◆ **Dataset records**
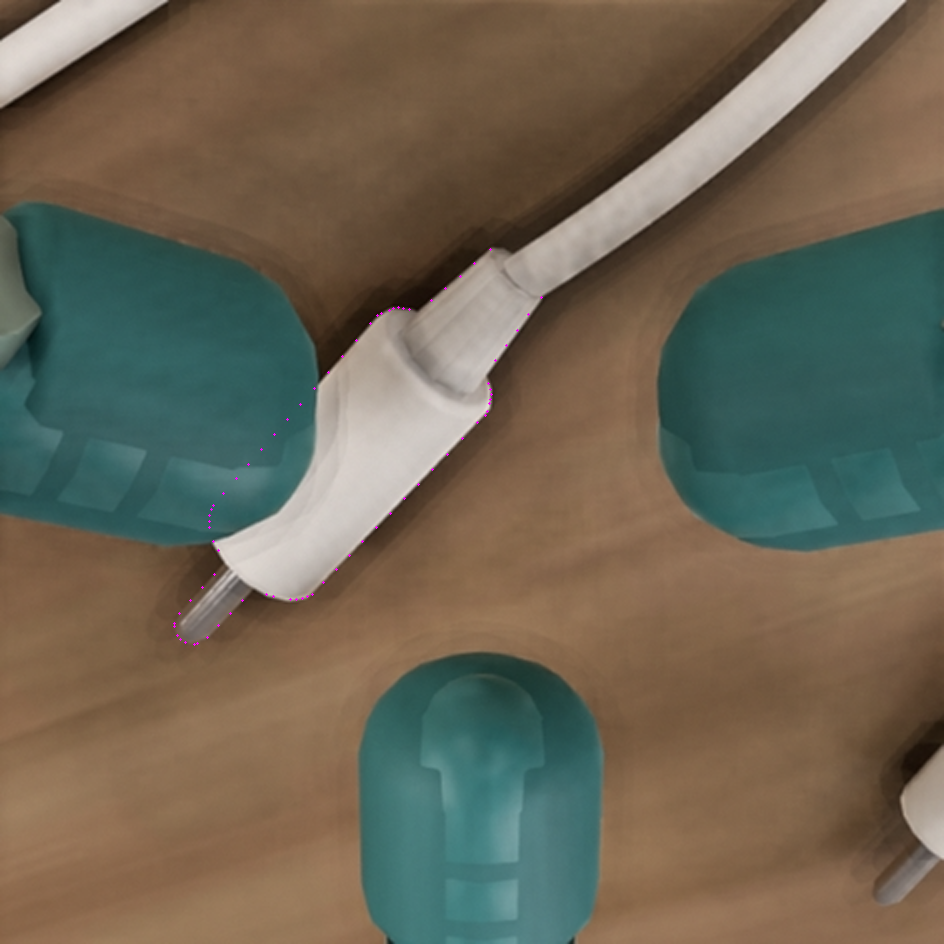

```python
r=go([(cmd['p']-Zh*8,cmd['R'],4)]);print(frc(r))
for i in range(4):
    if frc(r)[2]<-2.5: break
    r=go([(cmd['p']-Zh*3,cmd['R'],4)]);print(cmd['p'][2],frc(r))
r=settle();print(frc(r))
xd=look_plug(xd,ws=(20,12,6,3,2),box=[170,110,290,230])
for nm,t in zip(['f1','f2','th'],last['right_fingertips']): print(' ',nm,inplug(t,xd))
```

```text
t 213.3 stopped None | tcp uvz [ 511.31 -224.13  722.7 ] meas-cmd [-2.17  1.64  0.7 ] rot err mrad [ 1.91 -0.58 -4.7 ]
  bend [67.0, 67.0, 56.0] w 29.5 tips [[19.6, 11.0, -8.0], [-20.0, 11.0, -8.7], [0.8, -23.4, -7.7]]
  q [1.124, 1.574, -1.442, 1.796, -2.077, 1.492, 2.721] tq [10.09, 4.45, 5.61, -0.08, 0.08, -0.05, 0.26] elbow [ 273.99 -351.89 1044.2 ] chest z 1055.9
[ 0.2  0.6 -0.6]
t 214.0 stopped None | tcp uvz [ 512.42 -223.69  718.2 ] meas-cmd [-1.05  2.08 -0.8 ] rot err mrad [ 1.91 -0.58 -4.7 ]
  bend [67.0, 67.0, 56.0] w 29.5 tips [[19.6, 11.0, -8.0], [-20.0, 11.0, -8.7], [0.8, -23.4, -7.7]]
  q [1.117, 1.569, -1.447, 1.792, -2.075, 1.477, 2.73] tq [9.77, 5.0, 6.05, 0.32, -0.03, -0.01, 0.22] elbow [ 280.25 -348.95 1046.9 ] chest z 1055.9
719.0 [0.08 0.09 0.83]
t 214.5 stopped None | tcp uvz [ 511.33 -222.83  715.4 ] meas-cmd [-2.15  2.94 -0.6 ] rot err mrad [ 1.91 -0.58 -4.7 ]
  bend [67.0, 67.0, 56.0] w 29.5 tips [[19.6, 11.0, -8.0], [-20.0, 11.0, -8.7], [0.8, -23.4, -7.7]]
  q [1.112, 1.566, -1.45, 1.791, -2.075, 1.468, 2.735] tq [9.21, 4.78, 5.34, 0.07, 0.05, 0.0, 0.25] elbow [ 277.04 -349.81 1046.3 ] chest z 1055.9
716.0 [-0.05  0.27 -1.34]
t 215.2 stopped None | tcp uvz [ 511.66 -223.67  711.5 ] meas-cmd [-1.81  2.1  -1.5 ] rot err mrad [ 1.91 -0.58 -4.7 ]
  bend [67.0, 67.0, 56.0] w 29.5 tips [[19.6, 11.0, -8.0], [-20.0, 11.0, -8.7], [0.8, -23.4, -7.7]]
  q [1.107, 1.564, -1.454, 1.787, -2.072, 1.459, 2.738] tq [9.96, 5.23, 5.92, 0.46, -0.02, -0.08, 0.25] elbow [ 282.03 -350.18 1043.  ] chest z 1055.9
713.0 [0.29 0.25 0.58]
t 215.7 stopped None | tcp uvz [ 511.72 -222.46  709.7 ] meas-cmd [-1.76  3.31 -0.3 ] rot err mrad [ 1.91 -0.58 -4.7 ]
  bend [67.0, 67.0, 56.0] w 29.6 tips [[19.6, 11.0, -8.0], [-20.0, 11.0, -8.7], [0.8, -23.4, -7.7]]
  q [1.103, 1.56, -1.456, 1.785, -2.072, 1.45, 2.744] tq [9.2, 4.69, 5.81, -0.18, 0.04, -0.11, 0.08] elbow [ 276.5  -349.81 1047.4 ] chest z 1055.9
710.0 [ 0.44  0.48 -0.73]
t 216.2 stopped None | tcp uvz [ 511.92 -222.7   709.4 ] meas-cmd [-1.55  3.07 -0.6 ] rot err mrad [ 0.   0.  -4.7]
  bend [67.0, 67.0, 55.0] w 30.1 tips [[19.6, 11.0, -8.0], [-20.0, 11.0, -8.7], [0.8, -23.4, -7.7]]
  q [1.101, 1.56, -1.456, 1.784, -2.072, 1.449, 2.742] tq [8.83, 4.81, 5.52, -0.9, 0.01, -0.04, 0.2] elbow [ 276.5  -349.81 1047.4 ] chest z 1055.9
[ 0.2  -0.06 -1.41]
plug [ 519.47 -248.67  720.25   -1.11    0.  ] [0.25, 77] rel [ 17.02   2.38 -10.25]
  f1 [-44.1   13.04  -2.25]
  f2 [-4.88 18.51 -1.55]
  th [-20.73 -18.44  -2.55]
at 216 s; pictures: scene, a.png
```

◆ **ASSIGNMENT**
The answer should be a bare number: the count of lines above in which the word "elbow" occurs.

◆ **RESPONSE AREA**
6